Farman Ali was not always like this,
says Tanvir Khwawar, a local resident who studied with him in the
same school for 10 years.
"He was intelligent,
and studied science in the 10th grade, whereas I was just an
ordinary student who went for humanities.
"But
after the 10th grade, he gave up studies, and became increasingly
secluded. We seldom saw each other after that."
Both brothers got married and had children. But their wives left
them a couple of years prior to their arrests.
Inspector Bhatti, who traced both women and questioned them, says
they complained that their husbands did not work, beat them and
locked them up in the house when they went out, often at odd
hours.
A sister who lived with them was mentally
disabled and was found drowned in a canal a few days after their
arrest.
The brothers were never examined by a
psychiatrist for any personality disorder.
Defence lawyer Rao Tasadduq Hussain said his job was only to
secure a minimum jail term for them, which he did successfully.
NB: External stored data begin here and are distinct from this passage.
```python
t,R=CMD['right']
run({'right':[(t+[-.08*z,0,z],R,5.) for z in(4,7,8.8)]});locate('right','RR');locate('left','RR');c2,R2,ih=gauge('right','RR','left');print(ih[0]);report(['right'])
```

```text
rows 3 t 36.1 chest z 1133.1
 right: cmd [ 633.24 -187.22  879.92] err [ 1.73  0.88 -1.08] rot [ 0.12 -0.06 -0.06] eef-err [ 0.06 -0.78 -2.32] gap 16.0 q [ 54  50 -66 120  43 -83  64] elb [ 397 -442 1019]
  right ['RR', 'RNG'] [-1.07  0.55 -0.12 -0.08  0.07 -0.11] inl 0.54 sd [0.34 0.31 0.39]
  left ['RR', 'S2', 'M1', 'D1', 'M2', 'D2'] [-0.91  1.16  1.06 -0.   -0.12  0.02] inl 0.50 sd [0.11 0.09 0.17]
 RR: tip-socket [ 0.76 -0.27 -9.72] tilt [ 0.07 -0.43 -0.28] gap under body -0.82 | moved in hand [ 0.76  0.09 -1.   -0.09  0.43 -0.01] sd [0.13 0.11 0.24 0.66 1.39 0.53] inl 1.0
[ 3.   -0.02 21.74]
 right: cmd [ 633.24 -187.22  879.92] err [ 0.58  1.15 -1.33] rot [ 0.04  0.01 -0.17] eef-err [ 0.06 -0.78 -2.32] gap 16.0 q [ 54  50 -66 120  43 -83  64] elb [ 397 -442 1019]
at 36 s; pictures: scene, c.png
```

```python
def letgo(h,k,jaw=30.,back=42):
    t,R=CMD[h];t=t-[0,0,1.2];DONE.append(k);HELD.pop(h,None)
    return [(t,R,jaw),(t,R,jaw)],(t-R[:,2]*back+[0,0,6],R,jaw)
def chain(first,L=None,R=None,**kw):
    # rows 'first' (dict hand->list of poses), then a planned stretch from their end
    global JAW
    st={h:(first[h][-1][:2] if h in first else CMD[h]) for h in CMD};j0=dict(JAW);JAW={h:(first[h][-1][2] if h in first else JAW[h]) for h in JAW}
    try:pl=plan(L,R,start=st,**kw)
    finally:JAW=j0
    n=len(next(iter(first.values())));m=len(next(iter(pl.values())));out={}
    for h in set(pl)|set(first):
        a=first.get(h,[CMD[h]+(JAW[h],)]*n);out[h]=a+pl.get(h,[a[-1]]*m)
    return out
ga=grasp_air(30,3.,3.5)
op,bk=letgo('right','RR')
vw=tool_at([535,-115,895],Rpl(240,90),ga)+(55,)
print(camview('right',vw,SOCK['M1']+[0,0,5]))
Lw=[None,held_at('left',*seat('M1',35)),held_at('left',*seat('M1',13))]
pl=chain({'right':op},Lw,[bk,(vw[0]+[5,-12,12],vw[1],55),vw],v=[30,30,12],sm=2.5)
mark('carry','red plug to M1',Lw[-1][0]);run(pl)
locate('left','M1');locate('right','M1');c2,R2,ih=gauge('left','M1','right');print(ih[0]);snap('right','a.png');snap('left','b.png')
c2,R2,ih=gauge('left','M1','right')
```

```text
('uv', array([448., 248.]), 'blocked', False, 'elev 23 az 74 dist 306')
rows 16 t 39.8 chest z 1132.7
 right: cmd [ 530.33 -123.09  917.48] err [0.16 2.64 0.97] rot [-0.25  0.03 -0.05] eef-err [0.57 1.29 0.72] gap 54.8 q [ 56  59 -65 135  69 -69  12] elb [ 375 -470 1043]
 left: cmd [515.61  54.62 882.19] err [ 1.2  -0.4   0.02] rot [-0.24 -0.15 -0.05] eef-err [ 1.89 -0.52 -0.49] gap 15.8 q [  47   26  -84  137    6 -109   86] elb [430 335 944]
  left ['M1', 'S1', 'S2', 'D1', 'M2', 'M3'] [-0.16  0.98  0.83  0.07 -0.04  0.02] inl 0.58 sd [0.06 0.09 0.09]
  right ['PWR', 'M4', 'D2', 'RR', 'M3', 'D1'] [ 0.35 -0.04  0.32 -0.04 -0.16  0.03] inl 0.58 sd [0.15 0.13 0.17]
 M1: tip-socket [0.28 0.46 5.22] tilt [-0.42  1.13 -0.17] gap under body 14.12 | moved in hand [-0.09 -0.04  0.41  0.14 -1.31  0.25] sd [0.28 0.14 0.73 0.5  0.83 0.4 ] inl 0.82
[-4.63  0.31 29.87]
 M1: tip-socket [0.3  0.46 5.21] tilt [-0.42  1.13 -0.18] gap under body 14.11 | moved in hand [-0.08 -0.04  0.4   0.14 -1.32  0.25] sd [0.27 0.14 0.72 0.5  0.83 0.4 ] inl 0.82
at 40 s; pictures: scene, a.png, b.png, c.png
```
"They are not insane, they are just fools," he told me.
By
Azizullah Khan - BBC Urdu, Peshawar
April 6,
2011
A court in eastern Pakistan has extended
the police custody of two brothers charged with cannibalism,
officials say.
Arif Ali and Farman Ali were
arrested earlier in the week. Police say they caught them making a
meal of a corpse they had recently stolen from a grave.
The brothers' alleged cannibalism was discovered after the body of
a newly deceased woman was found to be missing from her grave in
the city of Sargodha.
Her family then alerted
the police.
"We have charged them under the
anti-terrorism act," Inspector Abdur Rahman of Darya Khan police
told the BBC.
"They have been produced in court
in Sargodha today."
Both brothers are small
scale landowners in the town of Darya Khan, located on the border
of the provinces of Punjab and Khyber Pakhtunkhwa.
'No clear reason'
The family of the woman
said to have been eaten became suspicious when they visited her
grave a few days after she had been buried to find that it had
been disturbed.
After digging to check the body
was still there, they found it to be missing.
A
police complaint was lodged - and the subsequent investigation led
to the house of the brothers.
"They had cut a
part of the corpse and were cooking it when we appeared on the
scene," a police official said.
The other
remains of the 24-year-old, who died of cancer, were recovered
from the brothers' residence.
Police have not
revealed any clear reason as to why the men are said to have
resorted to cannibalism.
They say the pair
appear to be in sound physical and mental condition and were
living in seclusion with their sister, whose mental condition is
said to be unstable.
The brothers have also
allegedly admitted eating local dogs before turning to human meat.
Neighbours have expressed shock at the discovery, saying they
never suspected that the two men could be involved in such acts.